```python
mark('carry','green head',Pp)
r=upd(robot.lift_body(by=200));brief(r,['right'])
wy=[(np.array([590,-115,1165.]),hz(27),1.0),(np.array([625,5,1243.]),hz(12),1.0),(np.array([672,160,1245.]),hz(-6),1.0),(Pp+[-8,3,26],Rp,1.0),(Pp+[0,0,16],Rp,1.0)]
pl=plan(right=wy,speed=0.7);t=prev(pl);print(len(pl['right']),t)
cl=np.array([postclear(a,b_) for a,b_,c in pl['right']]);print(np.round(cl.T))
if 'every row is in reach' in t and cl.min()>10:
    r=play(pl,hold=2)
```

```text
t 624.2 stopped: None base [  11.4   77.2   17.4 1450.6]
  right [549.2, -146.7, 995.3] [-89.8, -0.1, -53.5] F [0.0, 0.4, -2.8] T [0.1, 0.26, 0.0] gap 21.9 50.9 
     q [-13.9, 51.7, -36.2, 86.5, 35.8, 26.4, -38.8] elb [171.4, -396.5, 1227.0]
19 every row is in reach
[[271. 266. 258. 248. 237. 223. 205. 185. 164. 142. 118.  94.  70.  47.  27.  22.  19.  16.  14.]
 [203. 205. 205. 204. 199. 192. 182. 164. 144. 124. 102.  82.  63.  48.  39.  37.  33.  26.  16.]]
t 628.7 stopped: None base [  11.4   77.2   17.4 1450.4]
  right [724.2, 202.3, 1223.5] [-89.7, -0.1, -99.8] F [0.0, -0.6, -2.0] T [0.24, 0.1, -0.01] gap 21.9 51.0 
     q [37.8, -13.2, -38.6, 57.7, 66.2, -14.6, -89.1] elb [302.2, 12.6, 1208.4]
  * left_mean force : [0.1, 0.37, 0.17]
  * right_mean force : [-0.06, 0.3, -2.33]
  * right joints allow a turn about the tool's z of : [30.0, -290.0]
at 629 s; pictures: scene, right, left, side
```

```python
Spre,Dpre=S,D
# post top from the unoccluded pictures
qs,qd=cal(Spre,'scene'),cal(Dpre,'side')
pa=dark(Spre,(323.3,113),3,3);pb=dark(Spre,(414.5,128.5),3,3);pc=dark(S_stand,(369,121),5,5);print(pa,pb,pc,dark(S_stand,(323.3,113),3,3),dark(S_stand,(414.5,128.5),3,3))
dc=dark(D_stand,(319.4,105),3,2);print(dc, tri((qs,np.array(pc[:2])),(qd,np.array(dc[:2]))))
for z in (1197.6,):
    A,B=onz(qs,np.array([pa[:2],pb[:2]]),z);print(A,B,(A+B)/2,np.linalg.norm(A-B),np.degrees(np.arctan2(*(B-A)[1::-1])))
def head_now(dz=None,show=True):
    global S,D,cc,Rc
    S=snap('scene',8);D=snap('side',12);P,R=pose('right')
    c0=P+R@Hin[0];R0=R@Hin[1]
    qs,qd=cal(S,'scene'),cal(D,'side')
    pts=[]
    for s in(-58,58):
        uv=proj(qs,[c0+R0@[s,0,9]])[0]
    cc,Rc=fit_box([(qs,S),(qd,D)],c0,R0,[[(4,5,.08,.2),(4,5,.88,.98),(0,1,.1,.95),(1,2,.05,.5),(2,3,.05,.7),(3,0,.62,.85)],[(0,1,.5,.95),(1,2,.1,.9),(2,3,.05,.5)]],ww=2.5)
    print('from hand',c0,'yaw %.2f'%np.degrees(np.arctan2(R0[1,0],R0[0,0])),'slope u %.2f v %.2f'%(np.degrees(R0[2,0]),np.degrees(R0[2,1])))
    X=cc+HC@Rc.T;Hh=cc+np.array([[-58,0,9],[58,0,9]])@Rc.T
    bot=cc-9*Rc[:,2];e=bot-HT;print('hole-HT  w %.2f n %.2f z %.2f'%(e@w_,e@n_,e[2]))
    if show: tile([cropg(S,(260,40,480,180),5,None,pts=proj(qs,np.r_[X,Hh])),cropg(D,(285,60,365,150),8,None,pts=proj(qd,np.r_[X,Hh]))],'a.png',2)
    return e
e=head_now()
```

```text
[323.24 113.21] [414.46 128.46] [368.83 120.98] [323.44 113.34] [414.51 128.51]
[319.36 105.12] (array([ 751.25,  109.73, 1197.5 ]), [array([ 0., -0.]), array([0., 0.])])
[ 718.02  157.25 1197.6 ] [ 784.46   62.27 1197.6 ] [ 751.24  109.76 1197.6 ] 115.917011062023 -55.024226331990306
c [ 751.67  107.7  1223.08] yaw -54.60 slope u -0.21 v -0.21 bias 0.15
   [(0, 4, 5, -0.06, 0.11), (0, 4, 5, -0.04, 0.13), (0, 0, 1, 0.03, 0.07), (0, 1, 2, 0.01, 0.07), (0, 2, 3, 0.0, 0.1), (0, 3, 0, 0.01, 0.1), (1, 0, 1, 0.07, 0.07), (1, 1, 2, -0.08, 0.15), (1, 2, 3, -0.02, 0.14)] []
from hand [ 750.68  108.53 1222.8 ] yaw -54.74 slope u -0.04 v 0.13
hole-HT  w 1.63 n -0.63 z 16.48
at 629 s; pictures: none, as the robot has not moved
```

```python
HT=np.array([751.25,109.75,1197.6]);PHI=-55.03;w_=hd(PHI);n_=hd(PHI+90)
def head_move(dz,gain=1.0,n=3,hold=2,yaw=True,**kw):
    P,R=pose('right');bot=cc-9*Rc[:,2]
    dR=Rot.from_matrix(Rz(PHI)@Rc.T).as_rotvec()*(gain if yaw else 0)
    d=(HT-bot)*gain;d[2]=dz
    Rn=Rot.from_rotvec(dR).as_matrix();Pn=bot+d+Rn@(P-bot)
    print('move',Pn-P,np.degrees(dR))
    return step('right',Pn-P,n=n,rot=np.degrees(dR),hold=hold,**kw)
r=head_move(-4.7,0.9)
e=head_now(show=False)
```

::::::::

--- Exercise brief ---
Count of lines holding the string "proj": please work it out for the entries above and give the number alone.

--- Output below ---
2